The Octopus That Almost Ate Seattle

Dylan%20Mayer%20holding%20the%20giant%20Pacific%20octopus.jpg
Dylan Mayer holding the giant Pacific octopus

He lunged at the octopus, grabbing one of its eight arms.
It slipped slimily between his fingers, its suckers feeling and tasting his hand. He reached for it again, and again it retreated. Able to squeeze its body through a space as small as a lemon, the octopus was unlikely to succumb to his grip. He poked it with his finger and watched it turn brighter shades of red, until finally, it sprang forward and revealed itself to be a nine-foot wheel charging through the water.
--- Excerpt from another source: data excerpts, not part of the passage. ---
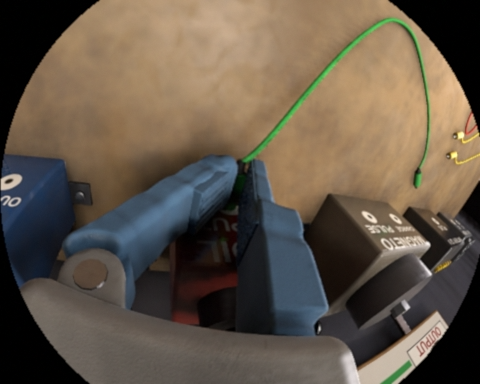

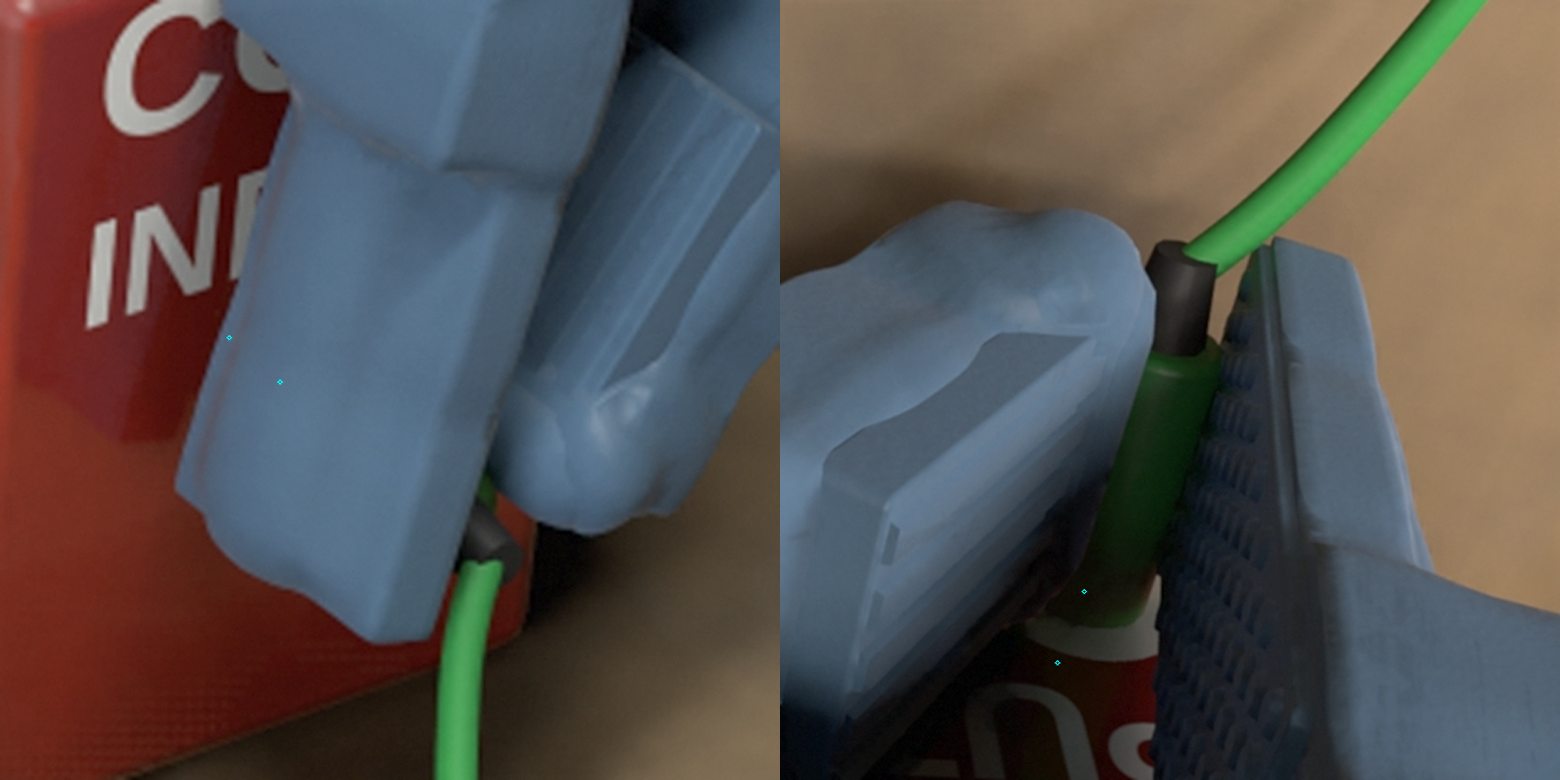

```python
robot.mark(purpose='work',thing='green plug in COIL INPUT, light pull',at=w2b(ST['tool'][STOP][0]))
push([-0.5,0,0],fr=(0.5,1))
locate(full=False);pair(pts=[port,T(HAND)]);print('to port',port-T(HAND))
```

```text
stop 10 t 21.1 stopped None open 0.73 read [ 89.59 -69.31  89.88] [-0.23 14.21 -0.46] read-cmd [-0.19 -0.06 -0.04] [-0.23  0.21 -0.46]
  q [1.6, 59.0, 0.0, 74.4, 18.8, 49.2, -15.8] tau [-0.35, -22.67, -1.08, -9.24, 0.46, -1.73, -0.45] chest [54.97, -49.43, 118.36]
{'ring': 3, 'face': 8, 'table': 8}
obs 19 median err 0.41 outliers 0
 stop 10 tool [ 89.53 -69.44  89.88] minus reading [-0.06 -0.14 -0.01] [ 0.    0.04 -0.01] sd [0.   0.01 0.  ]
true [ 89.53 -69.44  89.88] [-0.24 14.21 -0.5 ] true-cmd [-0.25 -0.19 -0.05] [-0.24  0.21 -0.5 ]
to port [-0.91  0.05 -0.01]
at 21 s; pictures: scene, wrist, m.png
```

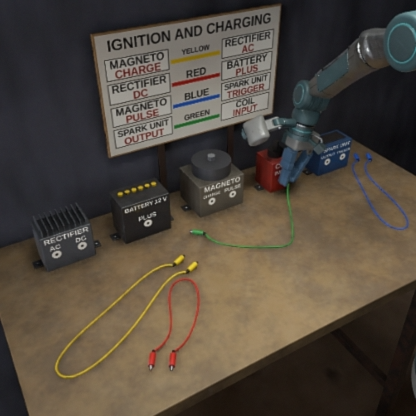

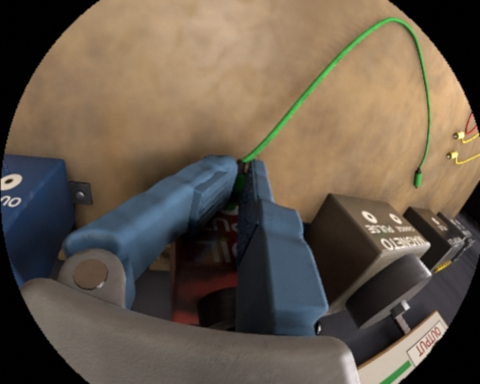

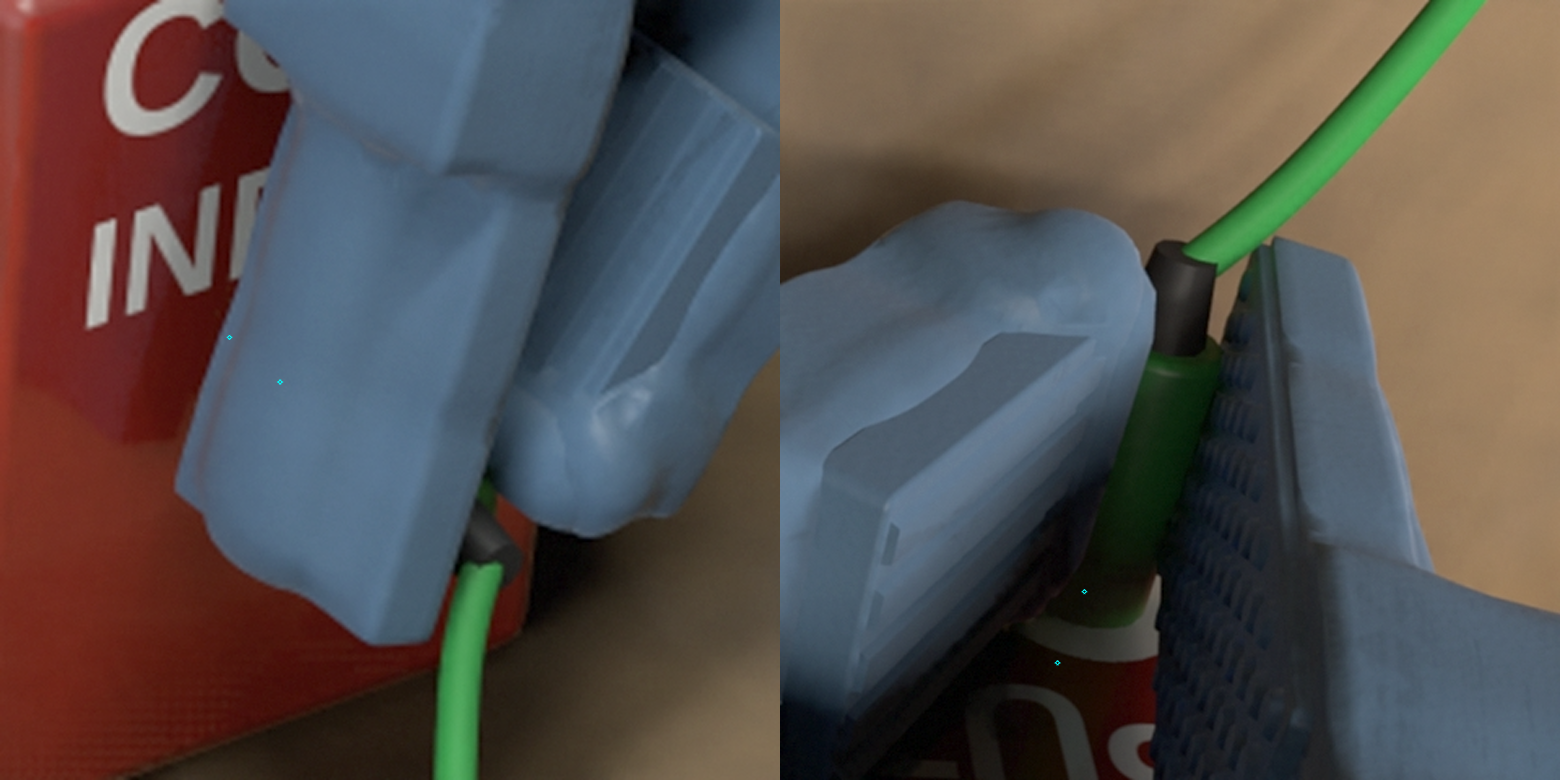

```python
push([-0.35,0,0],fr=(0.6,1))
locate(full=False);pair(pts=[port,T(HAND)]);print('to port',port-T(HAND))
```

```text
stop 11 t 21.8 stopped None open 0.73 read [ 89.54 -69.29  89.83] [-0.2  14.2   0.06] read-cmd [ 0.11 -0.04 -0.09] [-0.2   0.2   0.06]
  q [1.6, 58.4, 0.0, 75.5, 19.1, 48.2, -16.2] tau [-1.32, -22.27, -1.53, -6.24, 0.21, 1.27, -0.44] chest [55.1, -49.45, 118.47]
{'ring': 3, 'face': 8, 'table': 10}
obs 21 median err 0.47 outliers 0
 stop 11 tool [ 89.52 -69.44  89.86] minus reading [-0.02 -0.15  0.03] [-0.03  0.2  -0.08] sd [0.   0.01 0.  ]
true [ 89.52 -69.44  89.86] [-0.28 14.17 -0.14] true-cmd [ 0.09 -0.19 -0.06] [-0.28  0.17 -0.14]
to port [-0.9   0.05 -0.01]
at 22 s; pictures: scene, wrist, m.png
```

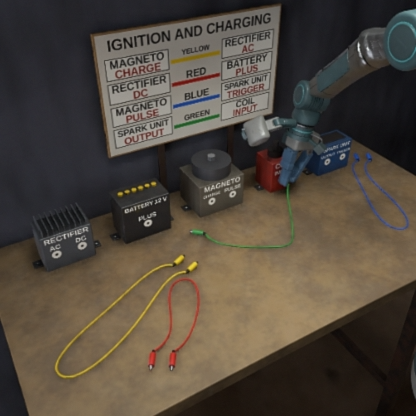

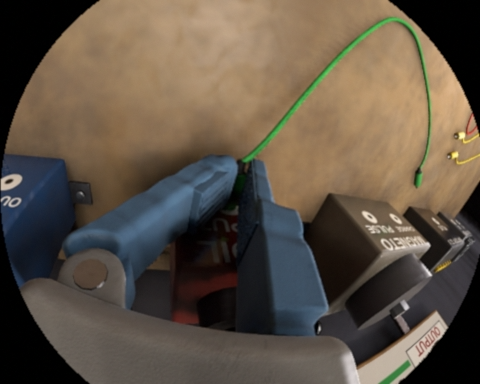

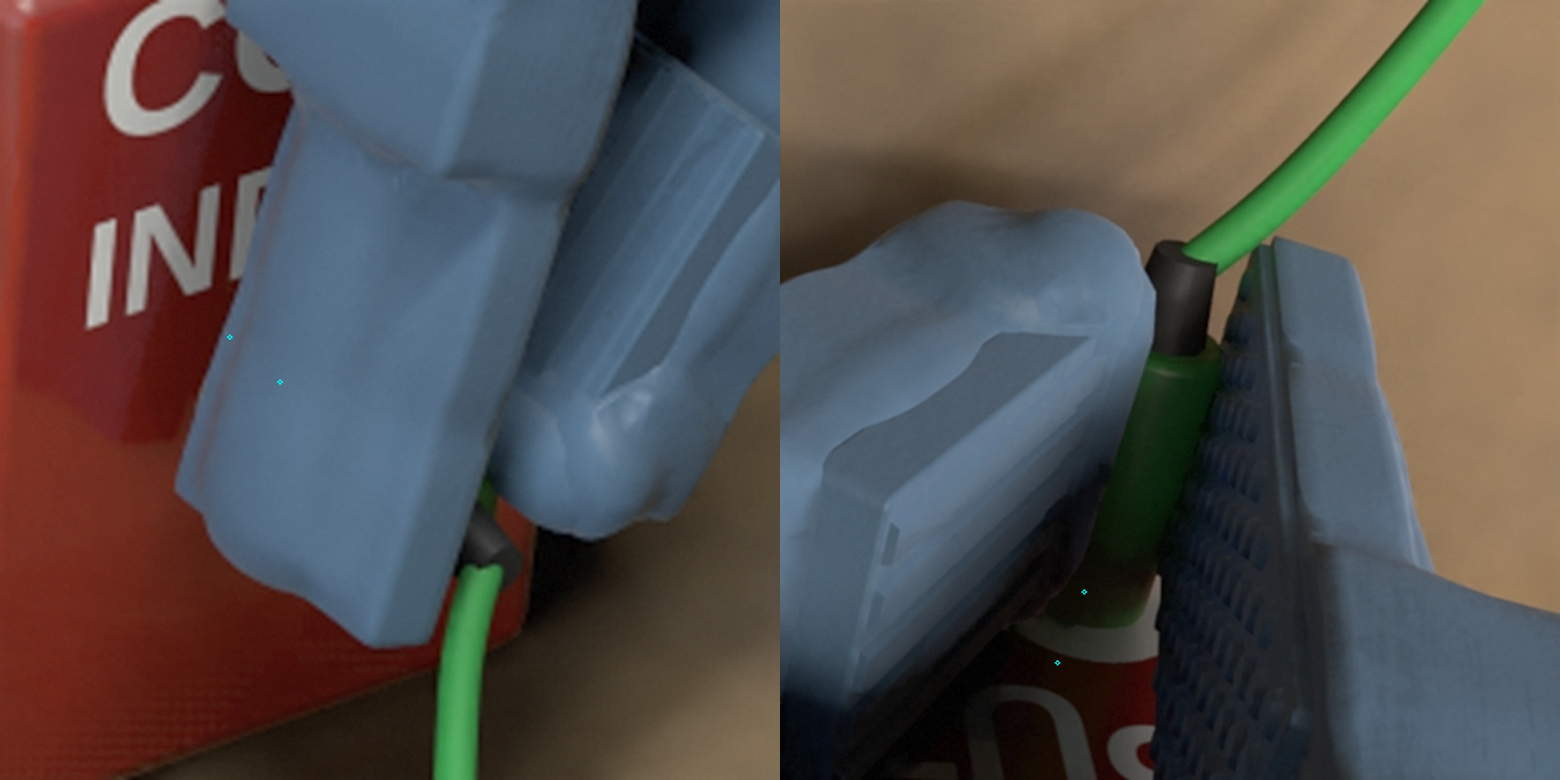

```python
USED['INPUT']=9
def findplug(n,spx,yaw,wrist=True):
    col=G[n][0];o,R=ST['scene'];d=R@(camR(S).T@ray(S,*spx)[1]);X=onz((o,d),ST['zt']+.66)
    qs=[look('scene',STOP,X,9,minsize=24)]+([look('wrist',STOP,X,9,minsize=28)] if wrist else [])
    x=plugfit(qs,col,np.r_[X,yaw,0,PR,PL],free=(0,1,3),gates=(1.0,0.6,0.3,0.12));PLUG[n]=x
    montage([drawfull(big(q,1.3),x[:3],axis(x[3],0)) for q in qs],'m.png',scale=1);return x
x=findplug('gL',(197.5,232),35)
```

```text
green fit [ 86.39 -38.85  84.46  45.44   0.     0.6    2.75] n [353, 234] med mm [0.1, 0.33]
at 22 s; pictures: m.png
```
The octopus grabbed Mayer where it could, encircling his thigh, spiraling his torso,
its some 1,600 suckers — varying in size from a peppercorn to a pepper mill — latching onto his wet suit and face. It pulled Mayer’s regulator out of his mouth. His adrenaline rising, he punched the creature, and began a wrestling match that would last 25 minutes. - - - NYTimes.com
HT Steve Sailer: iSteve

Posted by gerardvanderleun at October 17, 2013 10:42 PM. This is an entry on the sideblog of American Digest: Check it out.

Your Say

I've seen one of those in the Seattle Aquarium, they are scary huge. I wouldn't care to fight one of those monsters for 25 seconds let alone minutes.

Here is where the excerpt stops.